2. Create a buffer wrapper with a swappable backend. Put all Buffer.Server calls behind a behaviour module. Use the real backend in production, an in-memory stub in tests.

# lib/my_ext/buffer.ex (behaviour + delegator)
defmodule MyExt.Buffer do
  @backend Application.compile_env(:my_ext, :buffer_backend, MyExt.Buffer.Minga)
  def cursor(buf), do: @backend.cursor(buf)
  def line_at(buf, n), do: @backend.line_at(buf, n)
  # ...
end

# test/support/buffer_stub.ex (in-memory Agent)
# config/test.exs: config :my_ext, buffer_backend: MyExt.Buffer.Stub

The stub must actually apply text edits (not just record them), because functions like heading-move read, write, then read again in sequence.

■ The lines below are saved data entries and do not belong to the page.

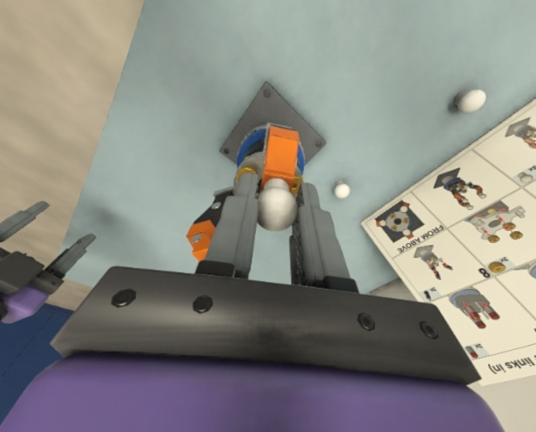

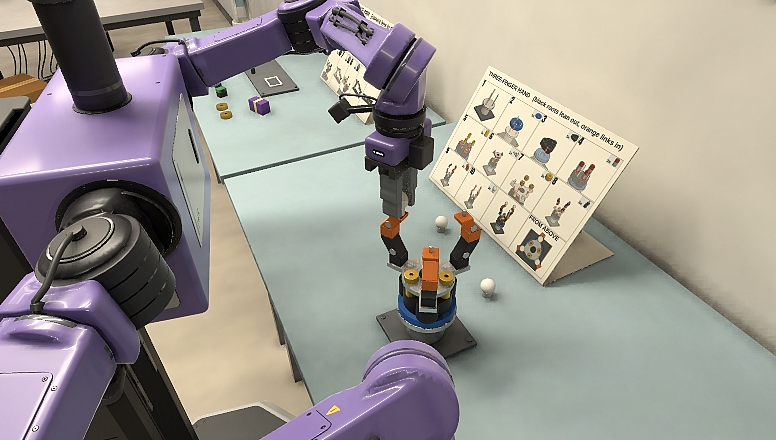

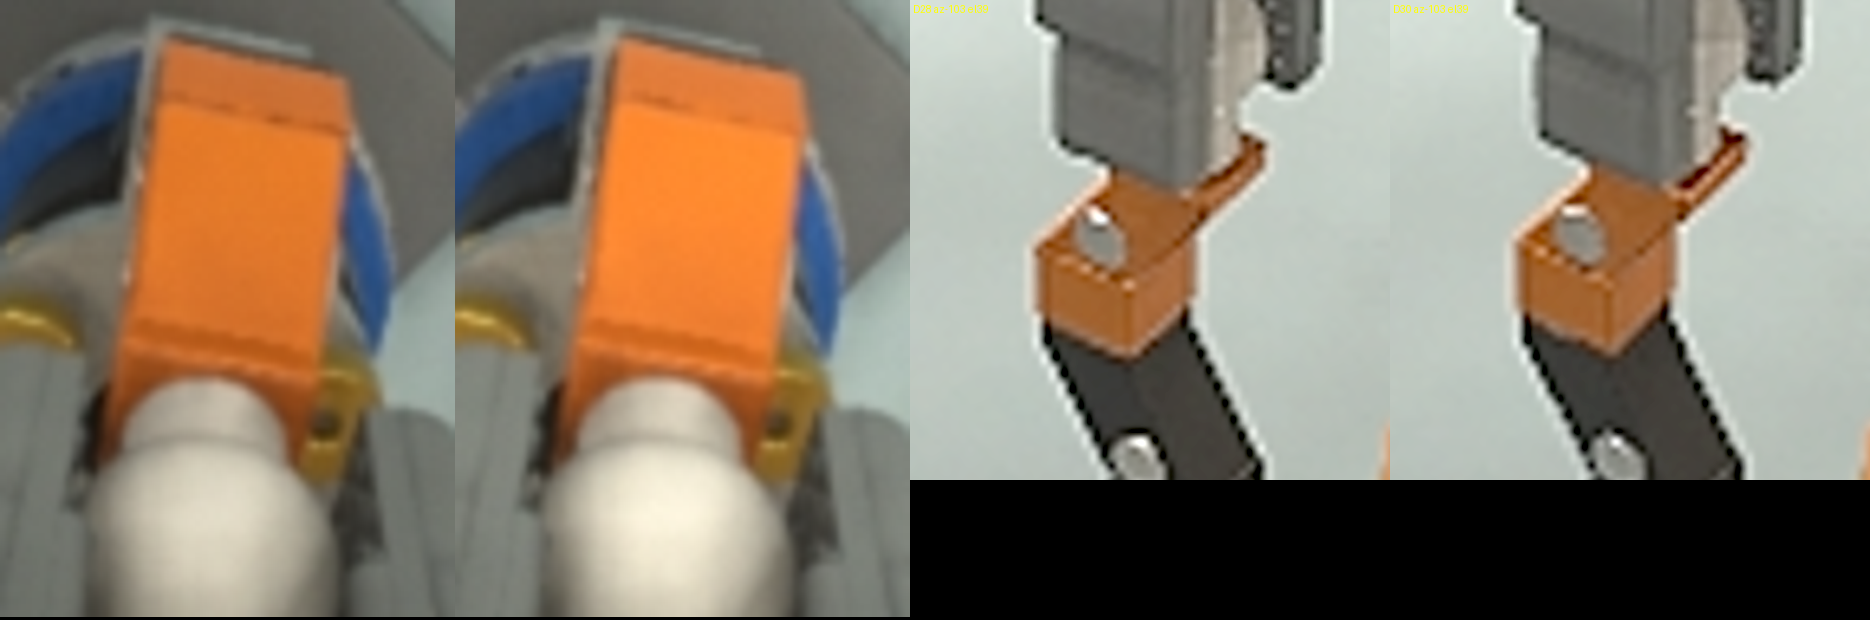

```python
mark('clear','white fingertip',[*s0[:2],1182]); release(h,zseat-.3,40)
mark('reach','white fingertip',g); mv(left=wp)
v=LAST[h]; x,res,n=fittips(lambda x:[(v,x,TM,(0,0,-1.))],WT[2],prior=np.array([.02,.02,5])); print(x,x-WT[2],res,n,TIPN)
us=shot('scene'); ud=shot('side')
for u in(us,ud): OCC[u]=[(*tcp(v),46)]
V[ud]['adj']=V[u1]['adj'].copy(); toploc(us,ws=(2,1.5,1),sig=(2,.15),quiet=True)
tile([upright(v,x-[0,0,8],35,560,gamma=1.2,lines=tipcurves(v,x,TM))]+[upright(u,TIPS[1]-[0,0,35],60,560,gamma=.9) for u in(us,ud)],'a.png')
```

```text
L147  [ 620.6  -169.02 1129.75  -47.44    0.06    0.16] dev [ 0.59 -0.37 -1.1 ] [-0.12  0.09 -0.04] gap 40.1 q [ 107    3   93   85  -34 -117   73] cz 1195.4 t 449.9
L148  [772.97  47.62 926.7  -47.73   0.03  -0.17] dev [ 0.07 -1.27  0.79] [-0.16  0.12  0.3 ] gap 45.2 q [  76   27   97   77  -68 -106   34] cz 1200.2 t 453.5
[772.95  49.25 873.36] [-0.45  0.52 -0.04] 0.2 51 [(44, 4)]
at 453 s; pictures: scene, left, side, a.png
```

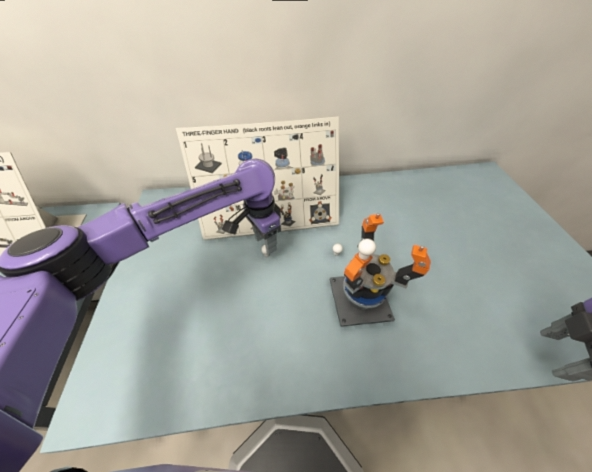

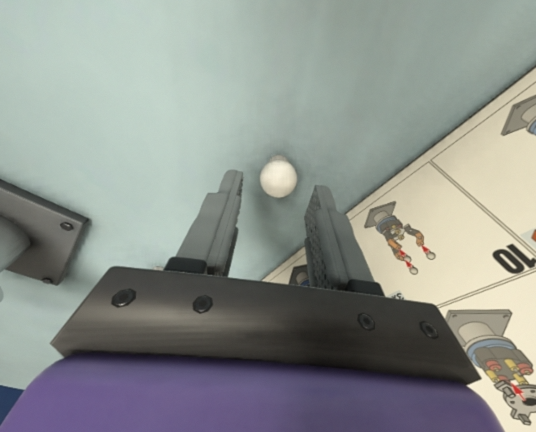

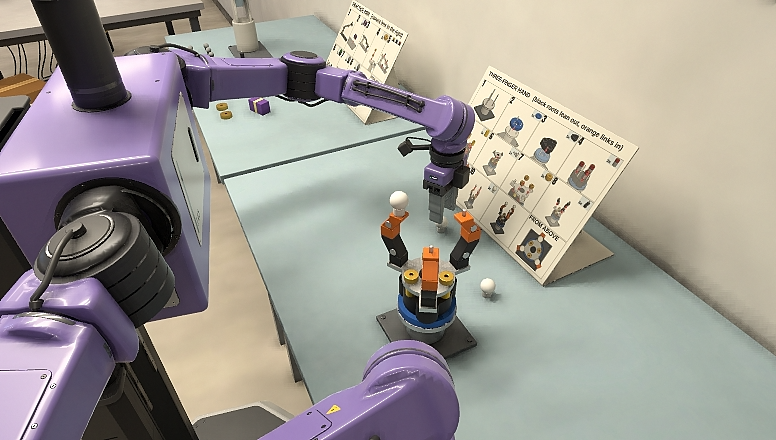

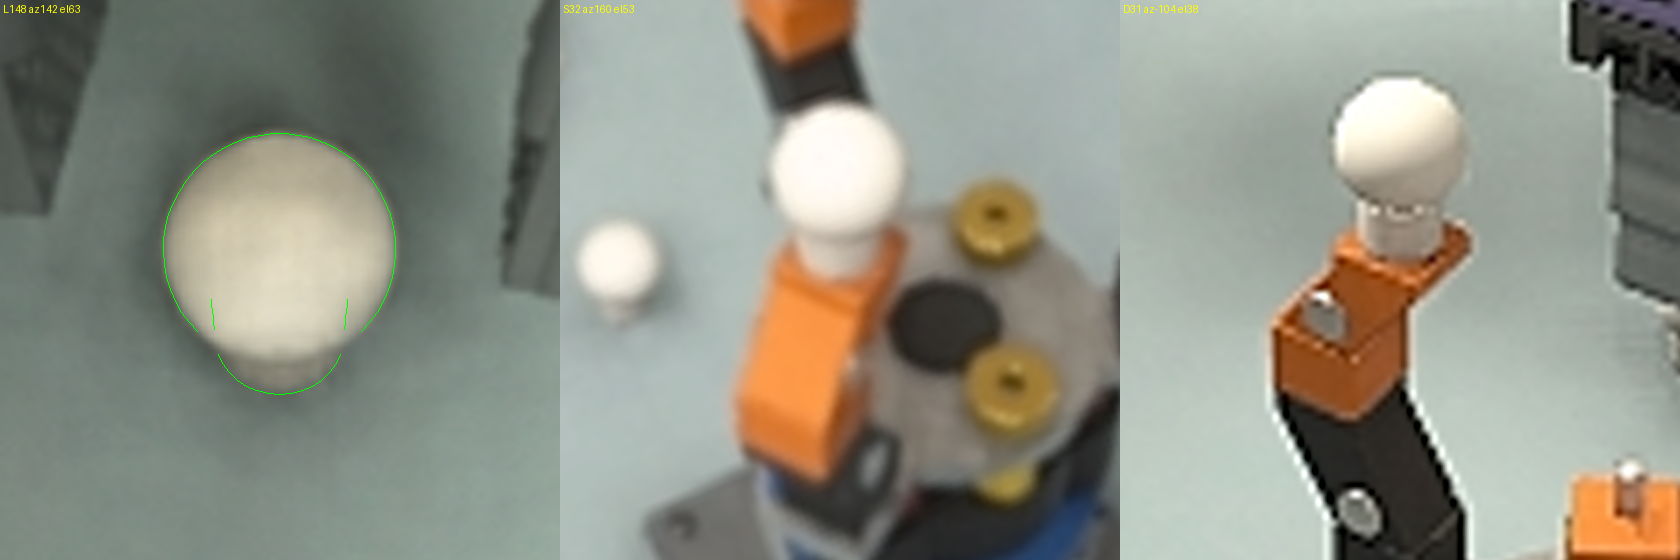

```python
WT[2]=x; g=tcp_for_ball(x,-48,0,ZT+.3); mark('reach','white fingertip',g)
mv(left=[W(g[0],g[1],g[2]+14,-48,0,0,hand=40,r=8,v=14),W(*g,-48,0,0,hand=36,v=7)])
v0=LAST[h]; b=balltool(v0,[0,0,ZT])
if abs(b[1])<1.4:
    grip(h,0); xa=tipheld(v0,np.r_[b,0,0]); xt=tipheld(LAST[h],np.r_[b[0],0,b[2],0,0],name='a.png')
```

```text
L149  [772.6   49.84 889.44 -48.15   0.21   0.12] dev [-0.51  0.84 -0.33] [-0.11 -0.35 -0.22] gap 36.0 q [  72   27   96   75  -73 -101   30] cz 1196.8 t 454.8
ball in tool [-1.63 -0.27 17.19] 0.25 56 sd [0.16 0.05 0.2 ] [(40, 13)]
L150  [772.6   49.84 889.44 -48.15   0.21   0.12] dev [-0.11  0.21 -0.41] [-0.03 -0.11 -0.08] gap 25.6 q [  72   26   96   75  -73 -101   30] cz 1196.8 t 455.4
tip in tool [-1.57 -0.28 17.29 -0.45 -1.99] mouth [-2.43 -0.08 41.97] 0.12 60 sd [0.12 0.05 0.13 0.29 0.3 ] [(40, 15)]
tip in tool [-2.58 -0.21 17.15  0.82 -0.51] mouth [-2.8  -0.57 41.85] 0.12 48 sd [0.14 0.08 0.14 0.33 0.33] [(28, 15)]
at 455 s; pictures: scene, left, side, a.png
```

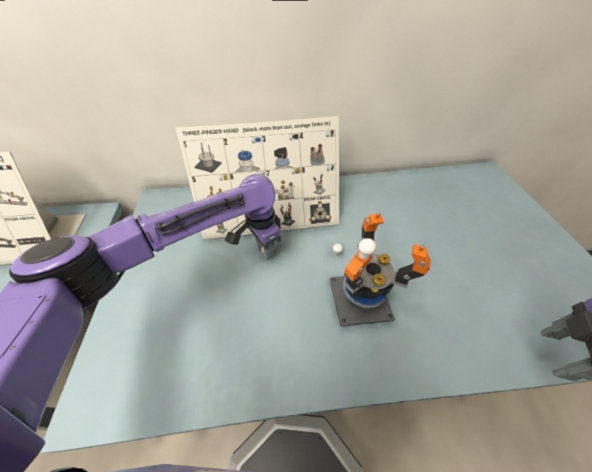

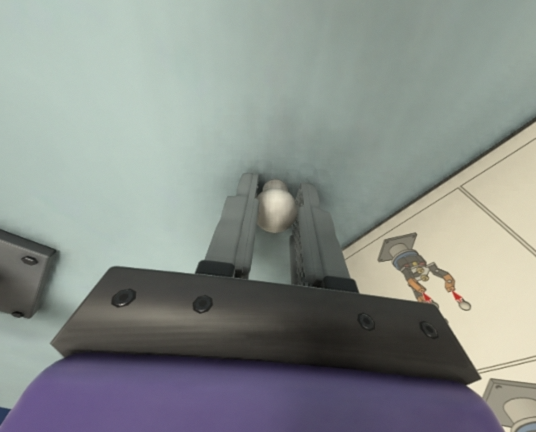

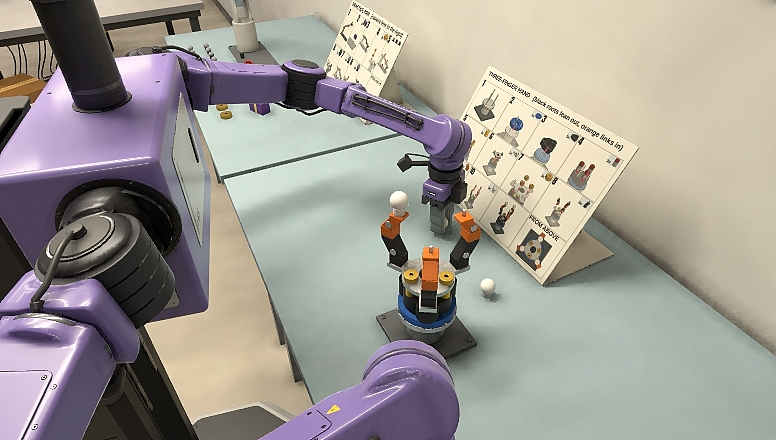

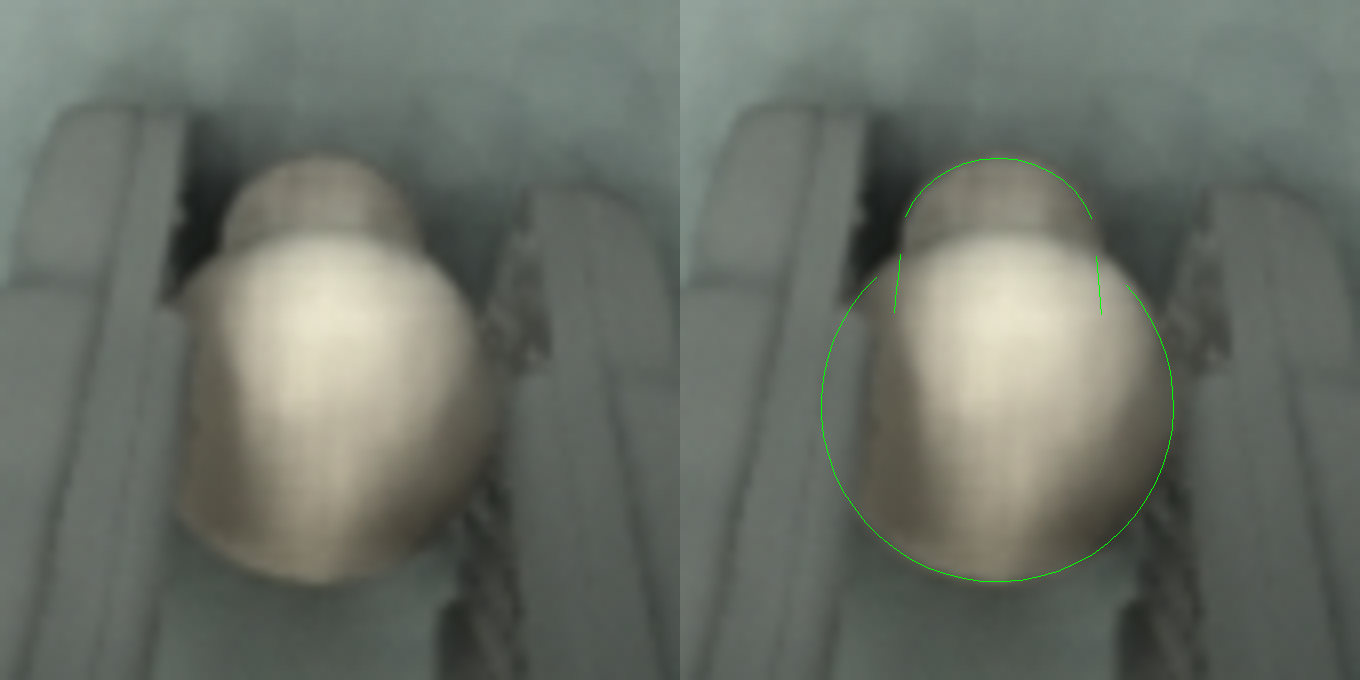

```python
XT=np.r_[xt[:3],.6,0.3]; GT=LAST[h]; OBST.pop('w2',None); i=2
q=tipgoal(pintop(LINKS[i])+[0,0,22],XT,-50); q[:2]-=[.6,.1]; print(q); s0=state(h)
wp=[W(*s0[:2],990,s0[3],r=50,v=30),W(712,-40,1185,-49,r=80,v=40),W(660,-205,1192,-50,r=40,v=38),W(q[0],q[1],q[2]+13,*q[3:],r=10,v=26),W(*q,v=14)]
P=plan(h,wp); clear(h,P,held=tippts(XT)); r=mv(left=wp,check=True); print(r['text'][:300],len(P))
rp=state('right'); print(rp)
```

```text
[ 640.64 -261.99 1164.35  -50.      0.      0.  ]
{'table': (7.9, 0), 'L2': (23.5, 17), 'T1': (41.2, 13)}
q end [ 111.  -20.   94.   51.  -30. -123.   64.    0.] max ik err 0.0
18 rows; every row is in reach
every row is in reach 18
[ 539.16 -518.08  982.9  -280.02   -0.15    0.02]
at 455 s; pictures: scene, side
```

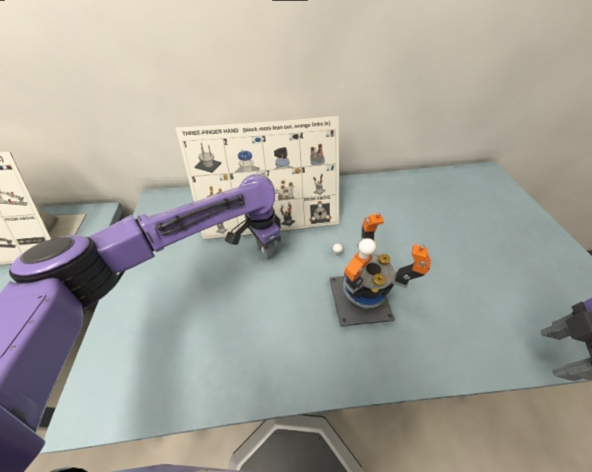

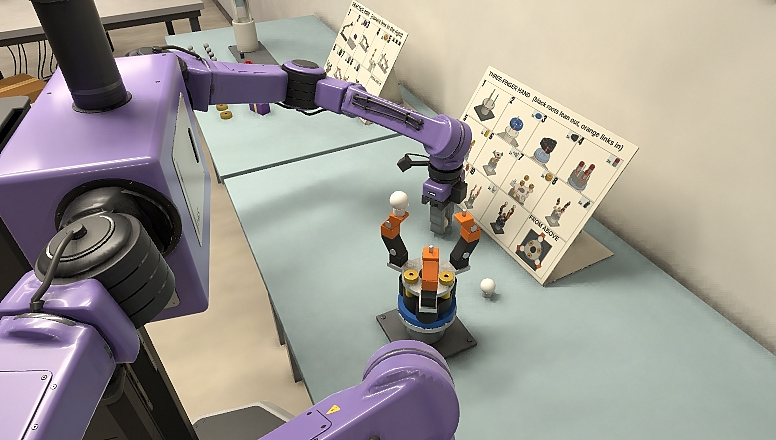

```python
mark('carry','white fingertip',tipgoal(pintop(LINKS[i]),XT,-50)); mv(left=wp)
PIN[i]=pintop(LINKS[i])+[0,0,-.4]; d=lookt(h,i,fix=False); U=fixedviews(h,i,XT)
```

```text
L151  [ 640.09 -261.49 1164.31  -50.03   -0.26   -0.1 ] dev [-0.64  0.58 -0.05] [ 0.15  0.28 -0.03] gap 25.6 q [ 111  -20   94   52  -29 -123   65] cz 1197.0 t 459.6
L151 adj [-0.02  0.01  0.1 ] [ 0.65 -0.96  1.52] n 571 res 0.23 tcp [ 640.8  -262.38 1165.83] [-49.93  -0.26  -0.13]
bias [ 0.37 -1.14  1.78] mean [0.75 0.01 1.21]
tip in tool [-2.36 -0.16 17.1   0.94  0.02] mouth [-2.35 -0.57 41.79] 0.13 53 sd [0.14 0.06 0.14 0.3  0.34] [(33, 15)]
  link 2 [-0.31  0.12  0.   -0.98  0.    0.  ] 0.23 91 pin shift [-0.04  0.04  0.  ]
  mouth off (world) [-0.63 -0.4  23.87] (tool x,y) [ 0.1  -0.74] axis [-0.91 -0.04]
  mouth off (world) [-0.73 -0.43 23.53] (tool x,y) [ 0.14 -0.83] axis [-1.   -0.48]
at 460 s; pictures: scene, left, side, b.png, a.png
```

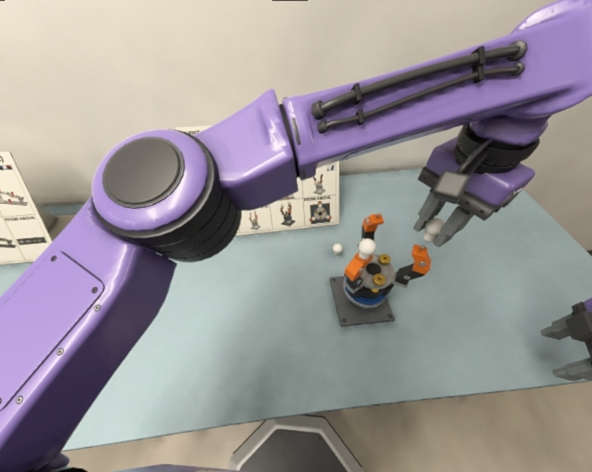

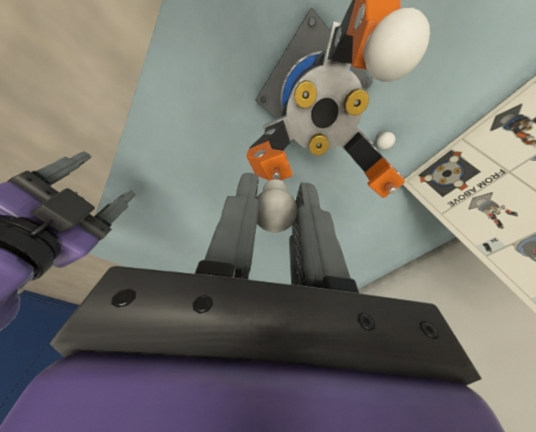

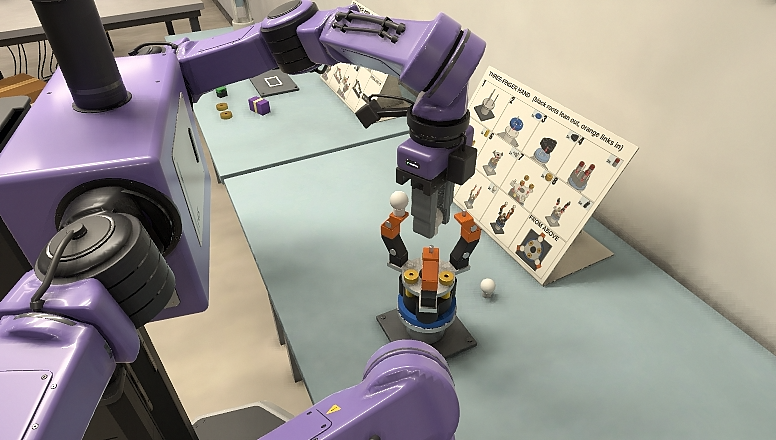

3. Extract registration data. Put "what to register" in *_definitions() functions that return pure data. Test the data (right names, right filetype scoping, right function arities) without calling Minga APIs:

# Test that all keybindings are scoped to the right filetype
for {_mode, _keys, _cmd, _desc, opts} <- Keybindings.binding_definitions() do
  assert Keyword.get(opts, :filetype) == :org
end

See minga-org for a complete real-world example of this architecture.